In his submission, former Gombe
State Governor Danjuma Goje declared that road projects in the last administration were “perpetually ongoing” even when expectations were high that
some would soon be commissioned. Also, Mrs Oluremi Tinubu (APC, Lagos
Central), the wife of All Progressives Congress (APC) national leader, Bola
Tinubu, shocked lawmakers when she disclosed that her constituency was not
carried along by the Works, Power and Housing Ministry in the last four years.
She decried the lack of access to
Fashola to secure employment opportunities for members of her constituency in
the ministry. “I want you to put that in your agenda for the second term that
we all need slots for employment for our constituents,” Tinubu appealed. Despite
the nation’s N24.9 trillion debt, Fashola suggested that another N10 trillion
should be borrowed to fund the infrastructural needs, to which Senate President
Ahmad Lawan replied: “Borrowing is
an option. But is there a way to get another complementary means of solving the
problem of infrastructure?”Fashola stated that the funding gap in the budgetary
allocation was responsible for the non-completion of the litany of projects
across the country. According to him, the ministry had to make do with about 50
per cent budget. The challenge, he explained, is evidenced in the deficit
incurred yearly.
The former Lagos State governor
recalled his earlier suggestion to the Senate for innovative funding like
Sukuk, which provided N100 billion to fund road projects across the six
geopolitical zones in 2018. He said a possible funding opportunity for critical
infrastructure could be accessed from Sukuk or a slight variation of its kind.
“I think there is some opportunity,
and I made this presentation during the last 2019 budget presentation that one
of the ways, I think, is to expand instruments like Sukuk.“Maybe it won’t be
Sukuk this time but I think Nigeria can seek to leverage from the large pool of
funds, with the ordinary people looking for secure investments. Some of them
are not even in the banking sector.
“I propose that we should consider
something like a N10 trillion infrastructure bond backed by parliamentary
support and secured by the Federal Government with a reasonable coupon issued
in tranches each year, as we need to fund infrastructure.”
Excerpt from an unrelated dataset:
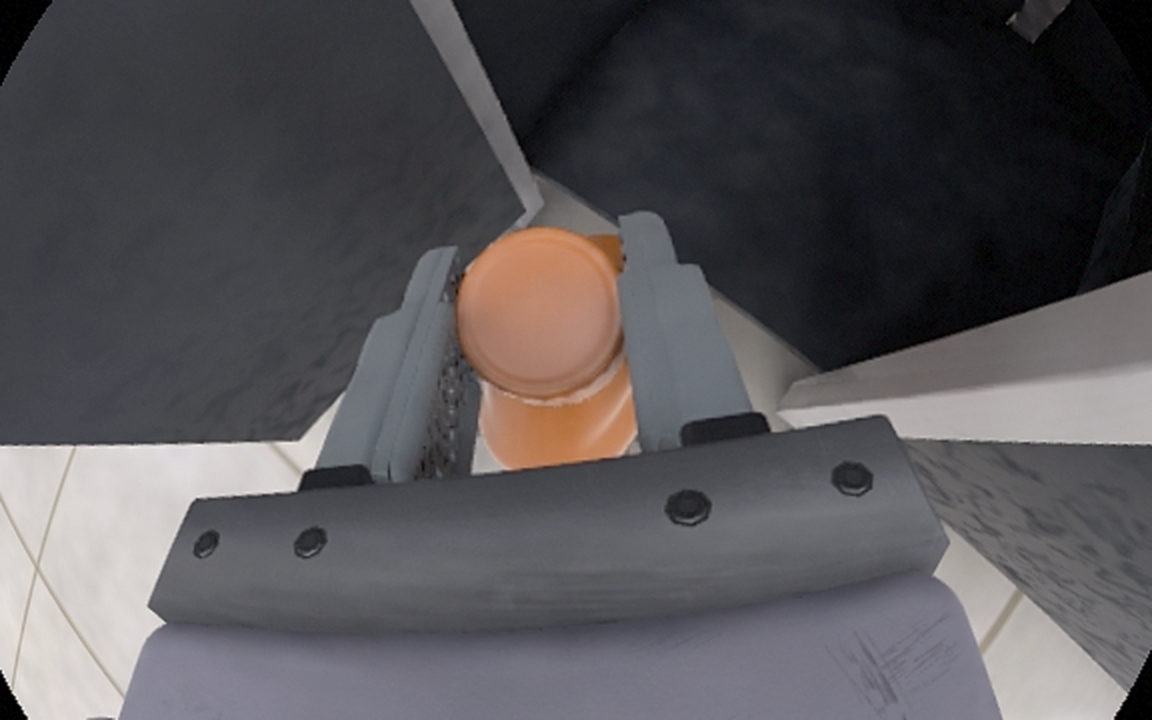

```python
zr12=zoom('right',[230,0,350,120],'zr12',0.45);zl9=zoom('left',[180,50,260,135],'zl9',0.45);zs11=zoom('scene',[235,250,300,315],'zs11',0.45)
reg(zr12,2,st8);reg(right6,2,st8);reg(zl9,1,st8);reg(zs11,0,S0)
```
Fashola also said such expansion of
the funding vehicle should be “broken up into even very small denominations
that people can invest as much as only N1,000. And those who want to invest in
billions can do so.“In my view, if we don’t try this, we wouldn’t know whether
it has worked. But I am convinced that we can do something along this line,
based on the interest that I saw in Sukuk. In the N100 billion Sukuk for
example, there were about 286 investors and the instrument was oversubscribed,
which meant there was an appetite for it.”
Former Deputy Senate President Ike
Ekweremadu noted: “As it is today, it is going to be difficult for us to
achieve our maximum expectation in the road sector by yearly appropriation. We
can use the Public-Private Partnership (PPP) option to fast-track the process and the private sector involved.”
But Fashola argued: “PPPs are
complex. They take time to negotiate. Even here, in the Federal Government, we
need to go through the Infrastructure Concession Regulatory Commission (ICRC)
to advertise. In a government that has four years to show results and in a
country where there are high expectations for results, we must be more skilful
on how we use them.”He explained further: “Let me also say that PPPs are not
attractive for all projects. I have learned to distinguish between social
projects like roads and commercial projects like airports and hospitals where
there is a daily cash count. Those are easier for private investors to want to
put their money into, than roads and the risk of construction.